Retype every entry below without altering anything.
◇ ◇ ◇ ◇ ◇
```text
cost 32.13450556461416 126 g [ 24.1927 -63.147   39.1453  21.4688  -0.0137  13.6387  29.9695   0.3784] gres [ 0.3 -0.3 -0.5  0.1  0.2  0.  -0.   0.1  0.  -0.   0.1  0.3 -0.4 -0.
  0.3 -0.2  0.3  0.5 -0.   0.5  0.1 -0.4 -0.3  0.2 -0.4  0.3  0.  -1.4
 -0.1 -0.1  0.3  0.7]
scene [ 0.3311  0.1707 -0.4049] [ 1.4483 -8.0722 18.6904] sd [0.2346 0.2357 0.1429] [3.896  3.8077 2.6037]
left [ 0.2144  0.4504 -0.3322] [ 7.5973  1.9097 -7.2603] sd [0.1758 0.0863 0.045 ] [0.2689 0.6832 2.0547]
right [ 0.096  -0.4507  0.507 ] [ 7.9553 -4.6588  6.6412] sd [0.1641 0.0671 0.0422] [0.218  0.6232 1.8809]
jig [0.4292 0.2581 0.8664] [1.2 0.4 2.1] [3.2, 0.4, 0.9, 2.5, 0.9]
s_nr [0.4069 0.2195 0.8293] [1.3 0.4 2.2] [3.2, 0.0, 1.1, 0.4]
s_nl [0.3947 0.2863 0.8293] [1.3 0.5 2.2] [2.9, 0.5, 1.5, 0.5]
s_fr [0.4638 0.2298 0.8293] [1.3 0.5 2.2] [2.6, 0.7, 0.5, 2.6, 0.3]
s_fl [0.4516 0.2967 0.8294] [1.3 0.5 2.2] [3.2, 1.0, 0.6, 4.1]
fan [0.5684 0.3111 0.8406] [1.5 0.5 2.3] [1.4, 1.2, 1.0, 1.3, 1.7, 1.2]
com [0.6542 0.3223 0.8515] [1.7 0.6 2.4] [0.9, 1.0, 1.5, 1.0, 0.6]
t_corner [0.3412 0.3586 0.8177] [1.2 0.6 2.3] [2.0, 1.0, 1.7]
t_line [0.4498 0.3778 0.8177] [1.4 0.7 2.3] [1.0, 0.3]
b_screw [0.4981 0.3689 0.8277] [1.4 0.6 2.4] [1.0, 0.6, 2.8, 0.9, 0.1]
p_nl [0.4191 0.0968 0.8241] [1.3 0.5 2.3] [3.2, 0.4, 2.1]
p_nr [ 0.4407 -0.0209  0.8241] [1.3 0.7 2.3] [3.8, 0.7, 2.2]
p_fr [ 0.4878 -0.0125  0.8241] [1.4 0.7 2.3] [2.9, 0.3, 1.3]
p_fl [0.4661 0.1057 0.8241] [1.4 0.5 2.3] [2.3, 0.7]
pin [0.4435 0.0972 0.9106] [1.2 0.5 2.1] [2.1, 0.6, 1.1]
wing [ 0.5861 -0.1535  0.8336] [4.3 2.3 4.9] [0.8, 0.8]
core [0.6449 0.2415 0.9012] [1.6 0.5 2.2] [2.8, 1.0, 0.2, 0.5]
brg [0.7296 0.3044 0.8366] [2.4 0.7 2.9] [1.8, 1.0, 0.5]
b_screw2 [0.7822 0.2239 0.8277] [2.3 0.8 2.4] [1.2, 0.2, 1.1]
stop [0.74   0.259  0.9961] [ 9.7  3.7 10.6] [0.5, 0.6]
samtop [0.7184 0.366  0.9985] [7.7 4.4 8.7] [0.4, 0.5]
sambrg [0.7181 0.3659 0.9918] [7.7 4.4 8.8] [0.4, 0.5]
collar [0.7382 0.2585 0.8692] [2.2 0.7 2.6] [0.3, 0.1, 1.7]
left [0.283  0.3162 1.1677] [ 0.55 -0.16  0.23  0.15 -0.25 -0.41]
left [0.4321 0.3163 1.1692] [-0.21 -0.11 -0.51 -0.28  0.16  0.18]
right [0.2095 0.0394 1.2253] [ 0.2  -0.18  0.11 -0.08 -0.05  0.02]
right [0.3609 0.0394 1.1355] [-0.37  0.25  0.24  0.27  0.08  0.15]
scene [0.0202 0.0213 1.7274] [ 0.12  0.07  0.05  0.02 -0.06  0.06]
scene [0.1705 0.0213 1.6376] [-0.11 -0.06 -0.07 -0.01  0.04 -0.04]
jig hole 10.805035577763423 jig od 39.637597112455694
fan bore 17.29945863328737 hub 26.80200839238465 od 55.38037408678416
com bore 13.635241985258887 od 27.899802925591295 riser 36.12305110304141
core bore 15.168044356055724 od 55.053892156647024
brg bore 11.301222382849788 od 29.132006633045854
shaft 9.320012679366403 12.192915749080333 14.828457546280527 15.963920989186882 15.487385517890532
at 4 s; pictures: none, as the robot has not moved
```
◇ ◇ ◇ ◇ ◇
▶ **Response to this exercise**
```text
cost 32.13450556461416 126 g [ 24.1927 -63.147   39.1453  21.4688  -0.0137  13.6387  29.9695   0.3784] gres [ 0.3 -0.3 -0.5  0.1  0.2  0.  -0.   0.1  0.  -0.   0.1  0.3 -0.4 -0.
  0.3 -0.2  0.3  0.5 -0.   0.5  0.1 -0.4 -0.3  0.2 -0.4  0.3  0.  -1.4
 -0.1 -0.1  0.3  0.7]
scene [ 0.3311  0.1707 -0.4049] [ 1.4483 -8.0722 18.6904] sd [0.2346 0.2357 0.1429] [3.896  3.8077 2.6037]
left [ 0.2144  0.4504 -0.3322] [ 7.5973  1.9097 -7.2603] sd [0.1758 0.0863 0.045 ] [0.2689 0.6832 2.0547]
right [ 0.096  -0.4507  0.507 ] [ 7.9553 -4.6588  6.6412] sd [0.1641 0.0671 0.0422] [0.218  0.6232 1.8809]
jig [0.4292 0.2581 0.8664] [1.2 0.4 2.1] [3.2, 0.4, 0.9, 2.5, 0.9]
s_nr [0.4069 0.2195 0.8293] [1.3 0.4 2.2] [3.2, 0.0, 1.1, 0.4]
s_nl [0.3947 0.2863 0.8293] [1.3 0.5 2.2] [2.9, 0.5, 1.5, 0.5]
s_fr [0.4638 0.2298 0.8293] [1.3 0.5 2.2] [2.6, 0.7, 0.5, 2.6, 0.3]
s_fl [0.4516 0.2967 0.8294] [1.3 0.5 2.2] [3.2, 1.0, 0.6, 4.1]
fan [0.5684 0.3111 0.8406] [1.5 0.5 2.3] [1.4, 1.2, 1.0, 1.3, 1.7, 1.2]
com [0.6542 0.3223 0.8515] [1.7 0.6 2.4] [0.9, 1.0, 1.5, 1.0, 0.6]
t_corner [0.3412 0.3586 0.8177] [1.2 0.6 2.3] [2.0, 1.0, 1.7]
t_line [0.4498 0.3778 0.8177] [1.4 0.7 2.3] [1.0, 0.3]
b_screw [0.4981 0.3689 0.8277] [1.4 0.6 2.4] [1.0, 0.6, 2.8, 0.9, 0.1]
p_nl [0.4191 0.0968 0.8241] [1.3 0.5 2.3] [3.2, 0.4, 2.1]
p_nr [ 0.4407 -0.0209  0.8241] [1.3 0.7 2.3] [3.8, 0.7, 2.2]
p_fr [ 0.4878 -0.0125  0.8241] [1.4 0.7 2.3] [2.9, 0.3, 1.3]
p_fl [0.4661 0.1057 0.8241] [1.4 0.5 2.3] [2.3, 0.7]
pin [0.4435 0.0972 0.9106] [1.2 0.5 2.1] [2.1, 0.6, 1.1]
wing [ 0.5861 -0.1535  0.8336] [4.3 2.3 4.9] [0.8, 0.8]
core [0.6449 0.2415 0.9012] [1.6 0.5 2.2] [2.8, 1.0, 0.2, 0.5]
brg [0.7296 0.3044 0.8366] [2.4 0.7 2.9] [1.8, 1.0, 0.5]
b_screw2 [0.7822 0.2239 0.8277] [2.3 0.8 2.4] [1.2, 0.2, 1.1]
stop [0.74   0.259  0.9961] [ 9.7  3.7 10.6] [0.5, 0.6]
samtop [0.7184 0.366  0.9985] [7.7 4.4 8.7] [0.4, 0.5]
sambrg [0.7181 0.3659 0.9918] [7.7 4.4 8.8] [0.4, 0.5]
collar [0.7382 0.2585 0.8692] [2.2 0.7 2.6] [0.3, 0.1, 1.7]
left [0.283  0.3162 1.1677] [ 0.55 -0.16  0.23  0.15 -0.25 -0.41]
left [0.4321 0.3163 1.1692] [-0.21 -0.11 -0.51 -0.28  0.16  0.18]
right [0.2095 0.0394 1.2253] [ 0.2  -0.18  0.11 -0.08 -0.05  0.02]
right [0.3609 0.0394 1.1355] [-0.37  0.25  0.24  0.27  0.08  0.15]
scene [0.0202 0.0213 1.7274] [ 0.12  0.07  0.05  0.02 -0.06  0.06]
scene [0.1705 0.0213 1.6376] [-0.11 -0.06 -0.07 -0.01  0.04 -0.04]
jig hole 10.805035577763423 jig od 39.637597112455694
fan bore 17.29945863328737 hub 26.80200839238465 od 55.38037408678416
com bore 13.635241985258887 od 27.899802925591295 riser 36.12305110304141
core bore 15.168044356055724 od 55.053892156647024
brg bore 11.301222382849788 od 29.132006633045854
shaft 9.320012679366403 12.192915749080333 14.828457546280527 15.963920989186882 15.487385517890532
at 4 s; pictures: none, as the robot has not moved
```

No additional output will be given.